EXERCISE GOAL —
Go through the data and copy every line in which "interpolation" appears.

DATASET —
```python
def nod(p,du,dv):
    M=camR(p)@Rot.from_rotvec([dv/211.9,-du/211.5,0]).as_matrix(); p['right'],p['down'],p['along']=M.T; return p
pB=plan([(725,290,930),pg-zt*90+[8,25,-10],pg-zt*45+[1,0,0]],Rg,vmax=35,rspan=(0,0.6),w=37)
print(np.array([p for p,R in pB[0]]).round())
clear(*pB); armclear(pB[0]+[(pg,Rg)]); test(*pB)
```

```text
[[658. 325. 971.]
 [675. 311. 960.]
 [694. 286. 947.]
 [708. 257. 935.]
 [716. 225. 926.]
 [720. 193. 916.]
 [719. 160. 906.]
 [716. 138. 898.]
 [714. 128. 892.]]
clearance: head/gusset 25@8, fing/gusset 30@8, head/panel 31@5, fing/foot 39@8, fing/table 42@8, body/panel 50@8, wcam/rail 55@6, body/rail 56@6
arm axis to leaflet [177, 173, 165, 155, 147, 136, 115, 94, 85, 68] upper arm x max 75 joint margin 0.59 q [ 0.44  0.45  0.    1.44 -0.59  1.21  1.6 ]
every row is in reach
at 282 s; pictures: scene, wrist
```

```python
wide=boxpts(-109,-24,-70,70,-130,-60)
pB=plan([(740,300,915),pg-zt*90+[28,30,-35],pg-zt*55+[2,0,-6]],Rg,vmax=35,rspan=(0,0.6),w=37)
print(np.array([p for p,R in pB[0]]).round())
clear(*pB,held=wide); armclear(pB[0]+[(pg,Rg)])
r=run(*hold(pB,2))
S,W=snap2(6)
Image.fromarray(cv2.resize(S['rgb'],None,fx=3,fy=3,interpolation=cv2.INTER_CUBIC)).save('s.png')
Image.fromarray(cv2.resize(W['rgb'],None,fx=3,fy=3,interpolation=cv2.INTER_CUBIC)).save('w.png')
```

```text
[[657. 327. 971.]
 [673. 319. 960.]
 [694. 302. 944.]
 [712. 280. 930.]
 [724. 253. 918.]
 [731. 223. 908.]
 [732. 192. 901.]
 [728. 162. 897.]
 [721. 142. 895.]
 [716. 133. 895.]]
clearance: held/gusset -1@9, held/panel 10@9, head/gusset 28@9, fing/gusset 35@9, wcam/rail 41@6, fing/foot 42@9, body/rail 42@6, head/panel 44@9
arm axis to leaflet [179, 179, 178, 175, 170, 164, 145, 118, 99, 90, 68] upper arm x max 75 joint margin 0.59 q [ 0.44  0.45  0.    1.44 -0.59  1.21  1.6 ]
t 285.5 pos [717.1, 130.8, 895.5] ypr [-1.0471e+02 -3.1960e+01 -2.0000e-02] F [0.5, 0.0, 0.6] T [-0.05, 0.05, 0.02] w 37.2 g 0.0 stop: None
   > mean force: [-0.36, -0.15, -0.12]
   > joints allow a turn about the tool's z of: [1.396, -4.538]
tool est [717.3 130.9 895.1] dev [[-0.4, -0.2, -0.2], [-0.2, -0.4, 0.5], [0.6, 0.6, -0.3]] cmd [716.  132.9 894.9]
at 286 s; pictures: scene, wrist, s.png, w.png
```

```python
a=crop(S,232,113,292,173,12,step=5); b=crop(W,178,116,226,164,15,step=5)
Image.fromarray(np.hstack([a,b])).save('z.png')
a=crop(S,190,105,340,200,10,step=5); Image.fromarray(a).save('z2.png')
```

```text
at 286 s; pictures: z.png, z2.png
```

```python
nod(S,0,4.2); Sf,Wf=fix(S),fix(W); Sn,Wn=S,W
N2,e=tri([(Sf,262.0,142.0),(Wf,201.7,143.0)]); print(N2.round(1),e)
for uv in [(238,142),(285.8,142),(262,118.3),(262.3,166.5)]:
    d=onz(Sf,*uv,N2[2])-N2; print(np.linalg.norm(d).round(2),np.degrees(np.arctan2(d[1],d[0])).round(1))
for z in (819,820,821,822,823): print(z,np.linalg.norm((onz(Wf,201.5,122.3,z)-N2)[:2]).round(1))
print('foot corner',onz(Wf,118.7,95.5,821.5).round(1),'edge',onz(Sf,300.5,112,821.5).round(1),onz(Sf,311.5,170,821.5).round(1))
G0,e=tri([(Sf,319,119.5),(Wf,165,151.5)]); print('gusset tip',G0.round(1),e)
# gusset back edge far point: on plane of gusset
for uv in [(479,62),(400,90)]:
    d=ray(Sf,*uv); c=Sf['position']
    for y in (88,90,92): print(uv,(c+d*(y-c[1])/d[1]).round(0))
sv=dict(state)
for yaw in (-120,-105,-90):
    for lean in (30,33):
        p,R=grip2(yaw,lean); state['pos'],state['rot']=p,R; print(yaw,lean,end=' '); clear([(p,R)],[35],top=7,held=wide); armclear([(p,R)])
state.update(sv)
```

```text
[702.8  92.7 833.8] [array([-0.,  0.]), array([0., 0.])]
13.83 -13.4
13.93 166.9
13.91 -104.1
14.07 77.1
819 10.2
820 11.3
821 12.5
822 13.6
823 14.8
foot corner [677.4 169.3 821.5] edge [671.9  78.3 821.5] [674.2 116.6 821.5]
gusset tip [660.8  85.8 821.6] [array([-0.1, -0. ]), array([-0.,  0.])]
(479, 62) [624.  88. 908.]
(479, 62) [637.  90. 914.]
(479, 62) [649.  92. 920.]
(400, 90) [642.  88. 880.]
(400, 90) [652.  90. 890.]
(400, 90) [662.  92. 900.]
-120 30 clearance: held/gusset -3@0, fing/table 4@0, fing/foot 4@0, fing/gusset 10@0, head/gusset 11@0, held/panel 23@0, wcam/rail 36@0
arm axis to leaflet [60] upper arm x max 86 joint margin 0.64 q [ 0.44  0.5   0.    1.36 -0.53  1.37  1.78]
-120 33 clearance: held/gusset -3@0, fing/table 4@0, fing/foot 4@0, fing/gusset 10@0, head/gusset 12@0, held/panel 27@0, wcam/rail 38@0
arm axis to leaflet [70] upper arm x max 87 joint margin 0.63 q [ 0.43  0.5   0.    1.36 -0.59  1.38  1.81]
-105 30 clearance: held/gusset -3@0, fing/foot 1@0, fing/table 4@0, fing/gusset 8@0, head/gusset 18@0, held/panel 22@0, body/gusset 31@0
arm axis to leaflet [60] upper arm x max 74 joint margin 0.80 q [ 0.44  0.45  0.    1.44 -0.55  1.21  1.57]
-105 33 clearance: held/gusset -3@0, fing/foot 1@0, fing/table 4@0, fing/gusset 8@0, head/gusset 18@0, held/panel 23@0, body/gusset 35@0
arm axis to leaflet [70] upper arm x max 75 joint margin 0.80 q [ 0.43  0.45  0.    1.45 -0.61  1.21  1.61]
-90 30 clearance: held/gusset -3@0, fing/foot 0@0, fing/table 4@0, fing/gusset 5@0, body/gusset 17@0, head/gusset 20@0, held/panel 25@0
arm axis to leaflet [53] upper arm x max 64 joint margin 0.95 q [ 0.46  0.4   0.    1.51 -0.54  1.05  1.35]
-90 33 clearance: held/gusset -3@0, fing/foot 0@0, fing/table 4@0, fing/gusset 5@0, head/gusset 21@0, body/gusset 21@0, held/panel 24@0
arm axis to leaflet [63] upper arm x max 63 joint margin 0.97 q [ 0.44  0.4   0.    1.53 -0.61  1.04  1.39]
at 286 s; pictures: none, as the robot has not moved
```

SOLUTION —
Image.fromarray(cv2.resize(S['rgb'],None,fx=3,fy=3,interpolation=cv2.INTER_CUBIC)).save('s.png')
Image.fromarray(cv2.resize(W['rgb'],None,fx=3,fy=3,interpolation=cv2.INTER_CUBIC)).save('w.png')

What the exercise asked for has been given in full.